Day of action success

Posted on the 26th August 2011

Last Saturday, August 13th, saw Animal Aid supporters across the country take to the streets for our Victims of Charity Day of Action. We want to say a big thank you to everyone who took part, and helped to raise awareness about the involvement of medical research charities in vivisection. The Day of Action was the latest initiative in our high-profile campaign, which urges the public not to donate to charities that fund animal research. It focuses in particular on Cancer Research UK, the British Heart Foundation, Parkinson’s UK and the Alzheimer’s Society.

Our major new report, Victims of Charity, describes how charity-funded medical researchers have deliberately damaged monkeys’ brains with toxic chemicals, and slowly and systematically destroyed dogs’ hearts. Other researchers have tormented mice in water mazes, injected them with cancerous tissue, or used animals who had been subjected to special breeding programmes that left them weakened, disease-prone and mentally deranged.

Victims of Charity also challenges the claim that animal research is justified because it produces significant health benefits for people. The authors, hospital doctor and medical lecturer Adrian Stallwood, and veterinary surgeon Andre Menache, examine past and contemporary accounts of experimental procedures written by the experimenters themselves. They also assess scientific reviews in leading specialist journals, and conclude that animal-based research into cancer, dementia, heart disease and Parkinson’s has been a ‘wasteful and futile quest’ – one that has failed to advance the cause of human medicine.

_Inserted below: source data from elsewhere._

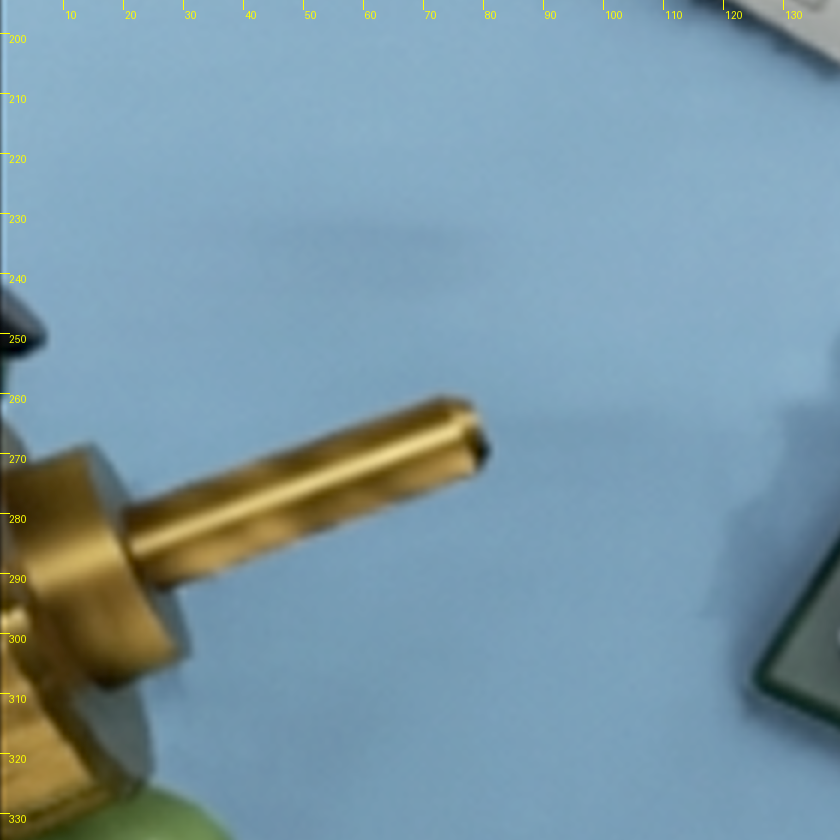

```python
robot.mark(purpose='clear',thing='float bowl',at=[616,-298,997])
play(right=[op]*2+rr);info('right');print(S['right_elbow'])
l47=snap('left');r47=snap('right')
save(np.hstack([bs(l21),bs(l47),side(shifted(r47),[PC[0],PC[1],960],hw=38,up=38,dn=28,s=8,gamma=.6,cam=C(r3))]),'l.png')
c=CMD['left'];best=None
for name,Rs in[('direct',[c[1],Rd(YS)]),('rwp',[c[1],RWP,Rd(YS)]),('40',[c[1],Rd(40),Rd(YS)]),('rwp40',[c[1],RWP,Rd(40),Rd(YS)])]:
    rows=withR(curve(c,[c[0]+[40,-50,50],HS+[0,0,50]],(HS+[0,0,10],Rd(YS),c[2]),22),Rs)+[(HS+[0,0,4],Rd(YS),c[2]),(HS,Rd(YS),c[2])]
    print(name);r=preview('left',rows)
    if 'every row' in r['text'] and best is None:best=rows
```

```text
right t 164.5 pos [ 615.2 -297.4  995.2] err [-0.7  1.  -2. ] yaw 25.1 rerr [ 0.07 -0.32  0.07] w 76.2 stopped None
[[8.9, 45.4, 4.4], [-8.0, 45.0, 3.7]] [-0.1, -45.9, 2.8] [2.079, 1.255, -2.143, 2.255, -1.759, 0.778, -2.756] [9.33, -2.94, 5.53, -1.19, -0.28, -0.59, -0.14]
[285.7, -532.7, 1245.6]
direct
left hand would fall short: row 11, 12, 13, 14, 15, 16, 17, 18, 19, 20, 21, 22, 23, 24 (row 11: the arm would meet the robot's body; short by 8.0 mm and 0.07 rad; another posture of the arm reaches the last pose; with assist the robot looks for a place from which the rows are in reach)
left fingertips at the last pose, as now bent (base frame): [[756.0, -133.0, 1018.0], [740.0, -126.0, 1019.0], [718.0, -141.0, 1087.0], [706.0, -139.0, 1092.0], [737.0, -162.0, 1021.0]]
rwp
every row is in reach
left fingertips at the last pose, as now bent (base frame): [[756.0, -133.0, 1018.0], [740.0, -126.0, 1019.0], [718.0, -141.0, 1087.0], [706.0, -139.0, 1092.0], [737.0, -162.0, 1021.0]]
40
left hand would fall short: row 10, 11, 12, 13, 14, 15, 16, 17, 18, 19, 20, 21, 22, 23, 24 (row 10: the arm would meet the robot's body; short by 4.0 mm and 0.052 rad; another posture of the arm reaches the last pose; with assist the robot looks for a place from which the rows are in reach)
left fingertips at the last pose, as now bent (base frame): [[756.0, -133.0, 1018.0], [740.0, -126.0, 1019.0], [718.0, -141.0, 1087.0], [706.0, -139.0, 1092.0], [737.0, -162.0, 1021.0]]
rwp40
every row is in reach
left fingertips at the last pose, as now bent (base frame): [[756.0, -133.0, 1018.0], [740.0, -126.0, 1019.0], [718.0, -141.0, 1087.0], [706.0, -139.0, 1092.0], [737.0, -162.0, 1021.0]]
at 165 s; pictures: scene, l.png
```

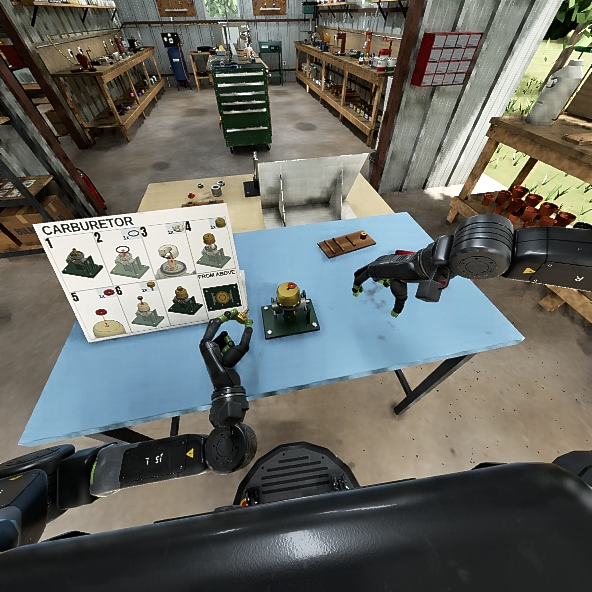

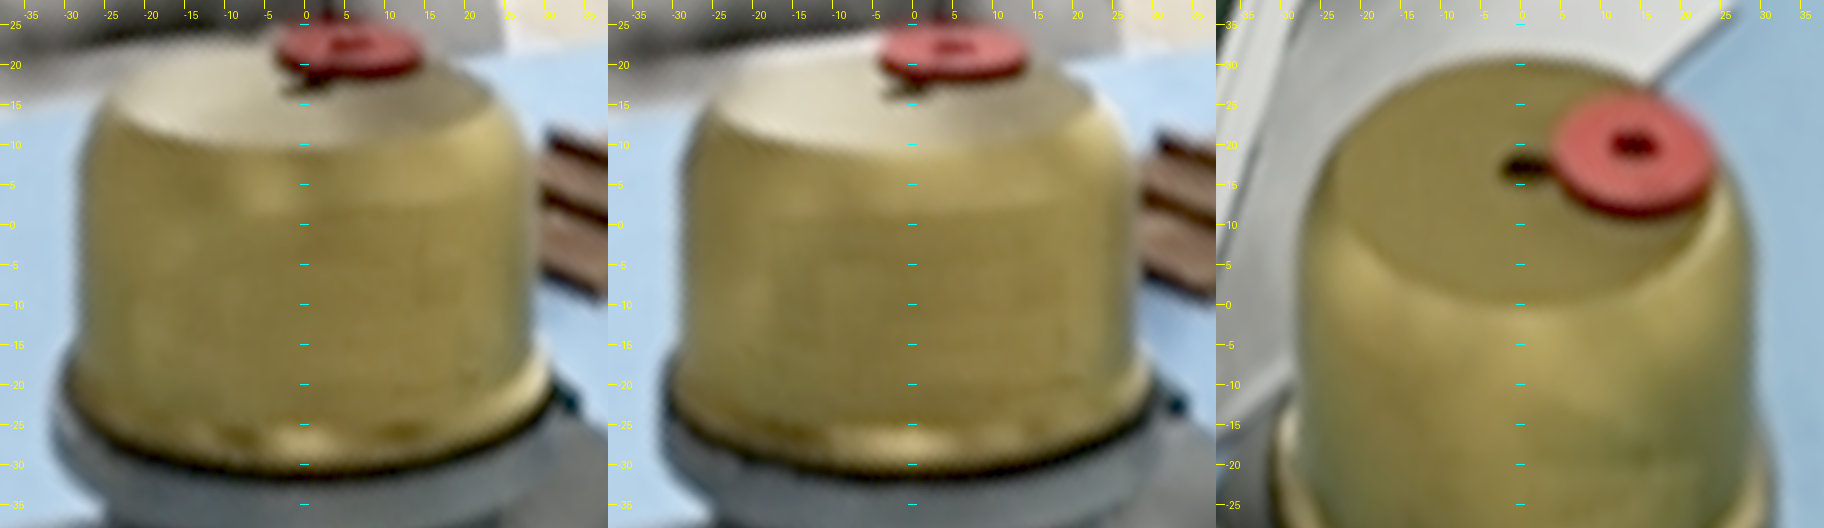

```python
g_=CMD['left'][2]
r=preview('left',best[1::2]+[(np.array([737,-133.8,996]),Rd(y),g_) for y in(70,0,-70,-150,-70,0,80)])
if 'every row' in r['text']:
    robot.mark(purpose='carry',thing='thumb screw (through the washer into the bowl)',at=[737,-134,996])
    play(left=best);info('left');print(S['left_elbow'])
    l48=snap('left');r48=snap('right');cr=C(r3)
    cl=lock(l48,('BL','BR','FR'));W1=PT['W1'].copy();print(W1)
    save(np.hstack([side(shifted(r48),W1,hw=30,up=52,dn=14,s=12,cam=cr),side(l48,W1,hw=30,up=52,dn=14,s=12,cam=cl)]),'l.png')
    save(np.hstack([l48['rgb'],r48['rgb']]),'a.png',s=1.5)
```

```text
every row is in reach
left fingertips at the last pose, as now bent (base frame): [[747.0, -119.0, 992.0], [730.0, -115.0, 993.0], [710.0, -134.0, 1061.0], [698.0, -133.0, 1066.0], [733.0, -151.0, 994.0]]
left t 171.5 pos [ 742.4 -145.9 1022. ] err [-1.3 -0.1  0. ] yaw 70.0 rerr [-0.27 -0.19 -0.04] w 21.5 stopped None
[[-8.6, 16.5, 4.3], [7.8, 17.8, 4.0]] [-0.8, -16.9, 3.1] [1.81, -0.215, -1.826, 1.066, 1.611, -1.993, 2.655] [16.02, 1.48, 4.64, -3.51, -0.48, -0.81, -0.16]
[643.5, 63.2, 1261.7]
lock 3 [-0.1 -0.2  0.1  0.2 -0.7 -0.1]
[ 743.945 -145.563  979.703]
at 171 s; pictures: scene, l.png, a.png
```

Says Andrew Tyler, Animal Aid Director:

‘This campaign marks the first concerted attempt to make people aware that their money is funding cruel and invasive animal research. The feedback we have received indicates that the British public are very uneasy about their involvement in animal suffering – particularly as such research fails to bring significant health benefits to people. Our campaign is intended to promote a debate on this important issue, and ultimately to press the charities into rethinking their research strategy.’